= Richard Grossman (publisher) =

American publisher (1921–2014)

Richard Lee Grossman (June 26, 1921 – January 27, 2014) was an American publisher.

==Early life, education and military service==
He was born in Chicago and attended University of Pennsylvania, but left before graduating. He served in the Army Signal Corps and worked in advertising before going into the publishing business.

==Publishing career==
He started his own company, Grossman Publishers, after working for Simon & Schuster. Grossman Publishers was sold to Viking Press in 1968. Later he worked in alternative medicine and psychotherapy, including as director of the Center for Health in Medicine at the Montefiore Hospital and Medical Center; at Beth Israel Medical Center, and the Smith Center for Healing and the Arts’s program for cancer patients.
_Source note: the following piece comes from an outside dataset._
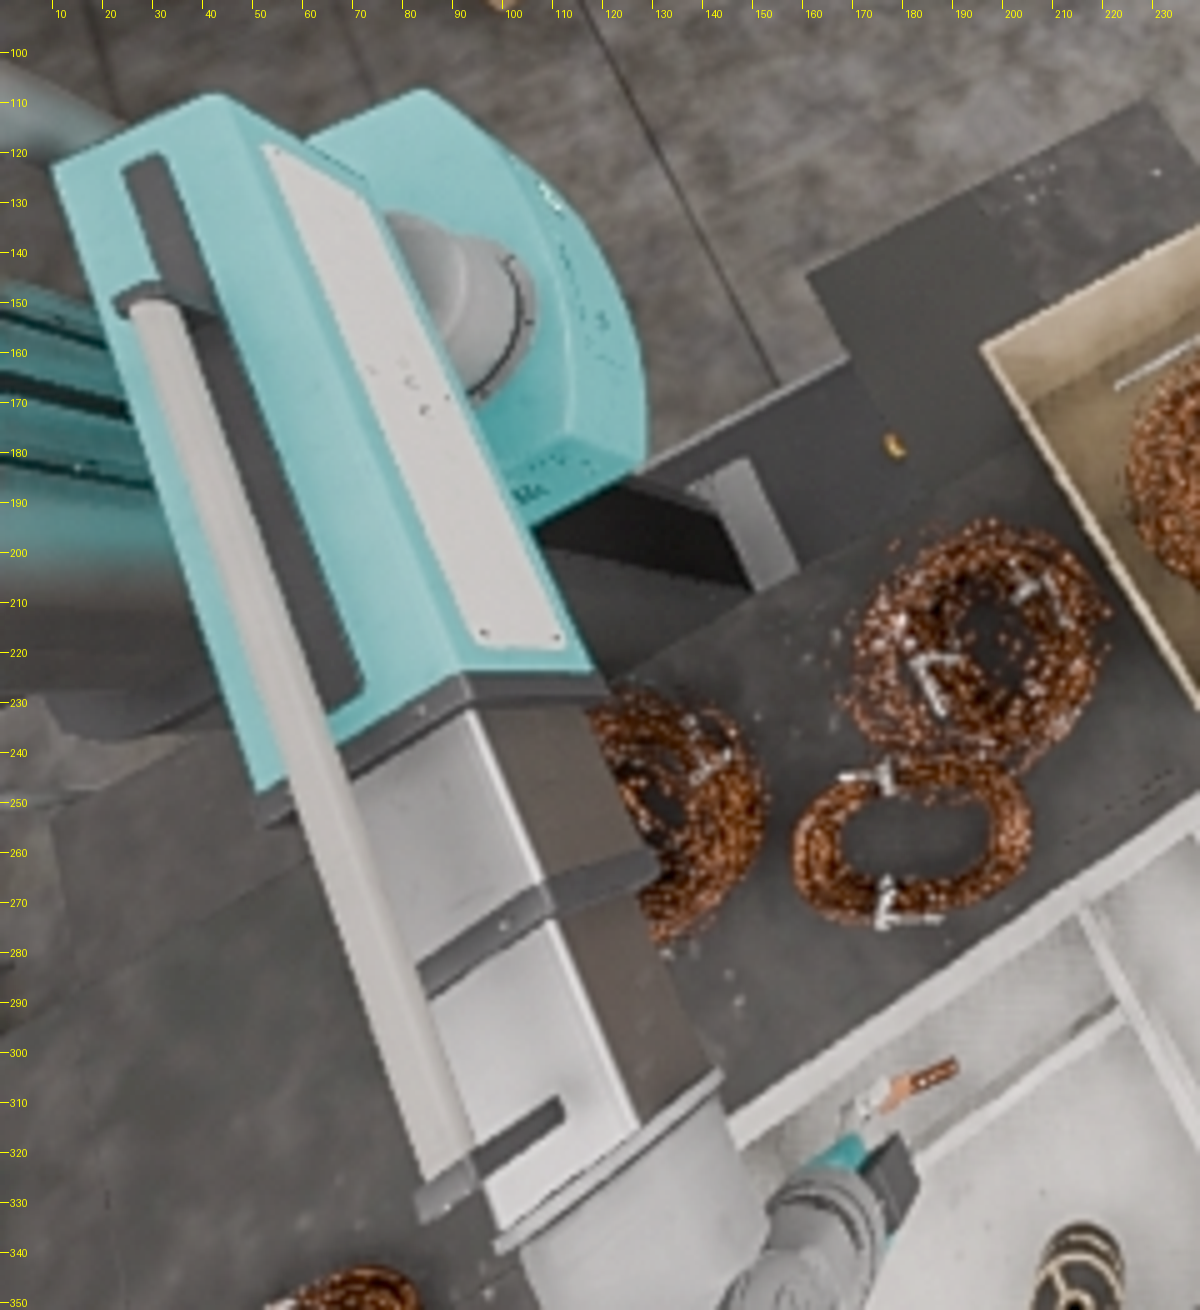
Publisher of Ralph Nader's best-seller Unsafe at Any Speed: The Designed-in Dangers of the American Automobile, Grossman went on to publish other books by Mr. Nader and his associates on air and water pollution, food and drugs, pesticides and coal-mine safety, all of which helped lead to the passage of major legislation.

==Selected books==
- Choosing and Changing: A Guide to Self-Reliance (1978)
- The Other Medicines (1985)
- A Year With Emerson: A Daybook (2003)
- The Tao of Emerson (2007) by Ralph Waldo Emerson, Lao Tse (Authors), Richard Grossman (Editor, Introduction), Modern Library, ISBN 0679643397.